E se a inflação, em vez de cair, subir? Fernando Henrique pode dizer que o autor do plano é o Lula e o Lula se tornará inelegível?
No limite, ninguém mais pode abrir a boca na campanha. Leonel Brizola, por exemplo, não pode mencionar os seus Cieps. Sempre haverá alguém capaz de provar que, enquanto erguia os Cieps, Brizola já pensava em se candidatar à Presidência. Logo, o Ciep é uma obra eleitoreira.
O horário gratuito vai se limitar a uma frase. O candidato que gritar "eu não fiz nada" estará eleito, porque quem fez e disser que fez será punido.
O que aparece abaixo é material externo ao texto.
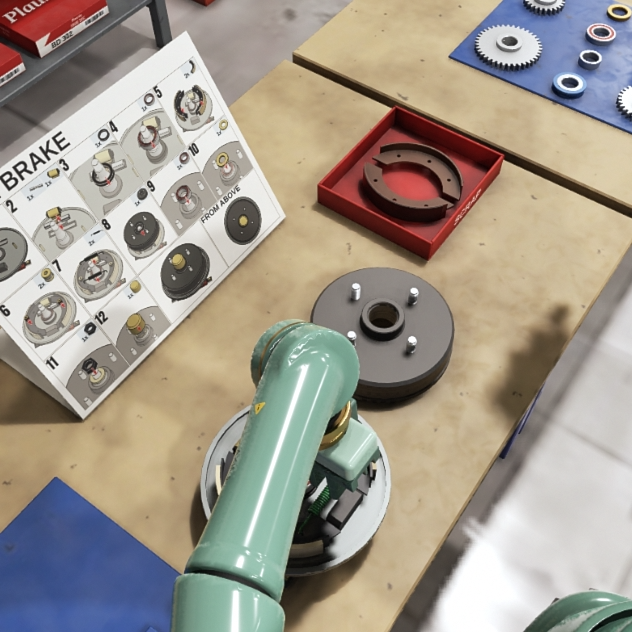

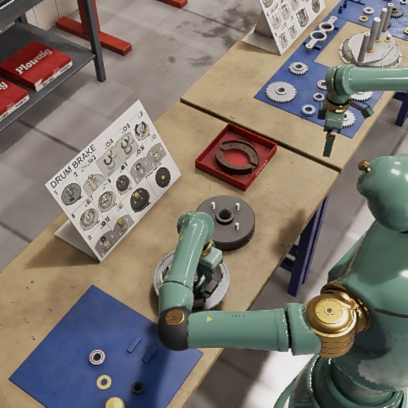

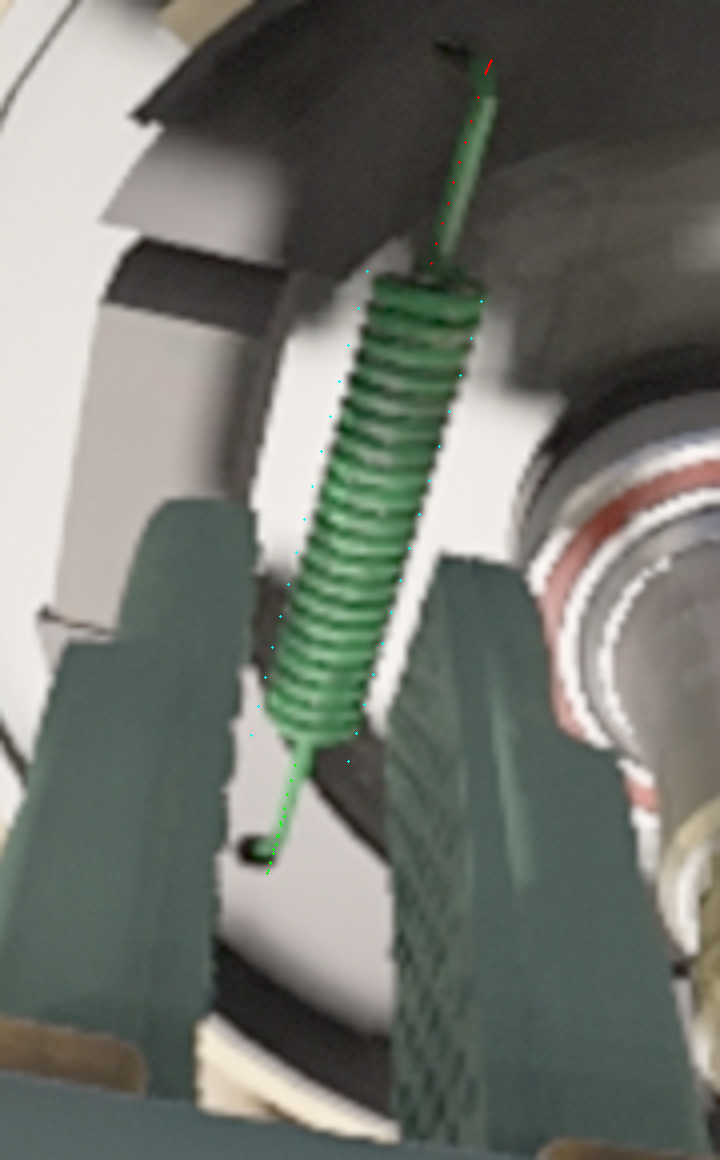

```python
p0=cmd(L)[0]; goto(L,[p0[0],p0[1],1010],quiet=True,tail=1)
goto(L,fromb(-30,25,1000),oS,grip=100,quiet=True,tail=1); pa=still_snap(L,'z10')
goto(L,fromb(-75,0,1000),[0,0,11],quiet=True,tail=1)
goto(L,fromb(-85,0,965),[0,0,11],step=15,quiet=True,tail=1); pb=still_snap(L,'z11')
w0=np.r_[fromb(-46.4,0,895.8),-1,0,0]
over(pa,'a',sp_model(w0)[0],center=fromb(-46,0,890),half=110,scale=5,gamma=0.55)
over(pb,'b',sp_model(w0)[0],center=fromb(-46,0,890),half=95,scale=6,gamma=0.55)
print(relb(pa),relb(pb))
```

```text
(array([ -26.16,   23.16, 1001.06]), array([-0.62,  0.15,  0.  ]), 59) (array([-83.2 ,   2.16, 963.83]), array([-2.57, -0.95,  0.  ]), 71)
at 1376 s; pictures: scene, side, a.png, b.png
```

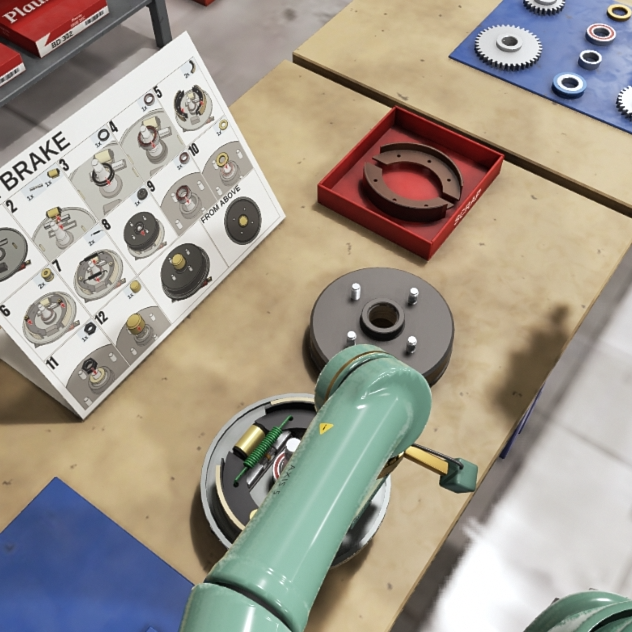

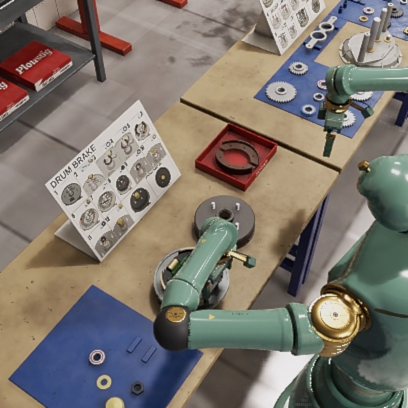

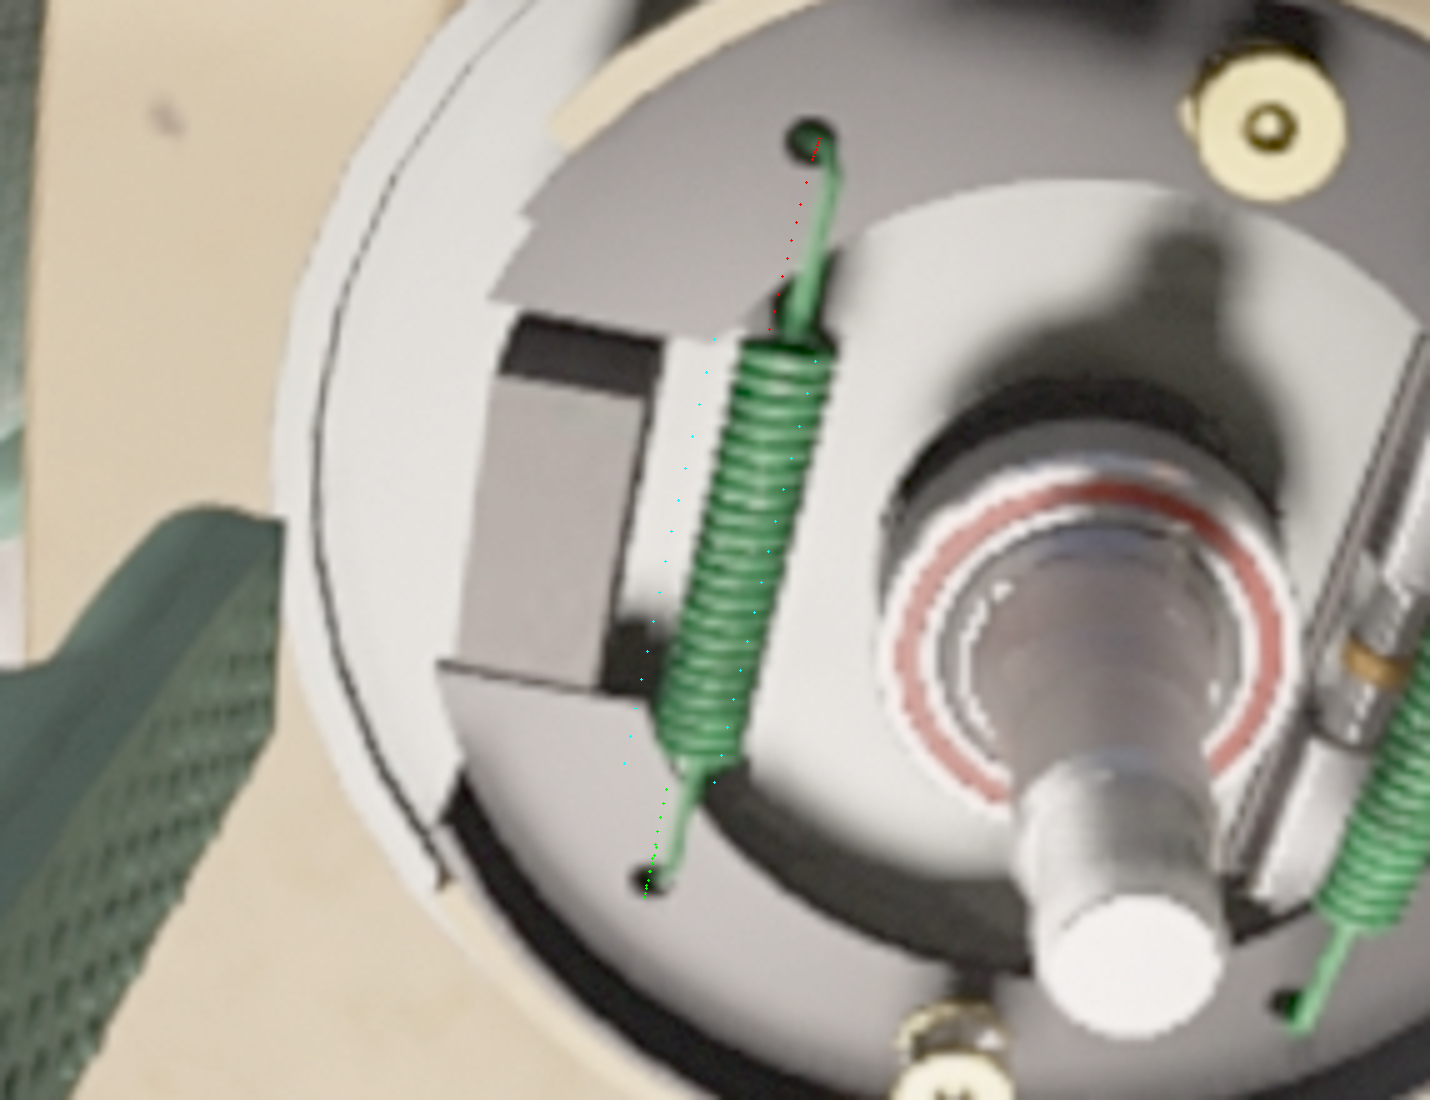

No fundo, a legislação eleitoral, incluída a que rege a propaganda no horário gratuito, está impregnada de preconceito contra o eleitor. Subjaz a idéia de que o eleitor é um cretino total, que, incapaz de discernir o que quer que seja, necessita de proteção de regulamentos implacáveis, além de burros.
Todo o mundo sabe que uma importante fatia do eleitorado brasileiro é de analfabetos, semi-analfabetos ou mal-informados. Mas cretinos não são.
Ao contrário, têm plena noção do que querem, sabem decodificar as mensagens eleitorais e votam ou com o cérebro ou com o coração ou com ambos, mecanismos de escolha perfeitamente válidos.
Erram muitas vezes, é claro. Mas eu conheço uma porção de acadêmicos de lustroso currículo, repleto de títulos e obras, que votou em Fernando Collor de Mello achando que ele era o anjo salvador e não o vigarista posto a nu um pouco mais tarde.
E o Zé Simão ainda propõe trocar de lugar comigo. Sacanagem, Zé. Com esse tipo de campanha, até eu faço humor. Imagine você, com seu imbatível talento. Não ia ter o menor trabalho. Em todo o caso, estou aberto a negociações, principalmente se puder fazer a crítica só da TV da Catalunha. Topas?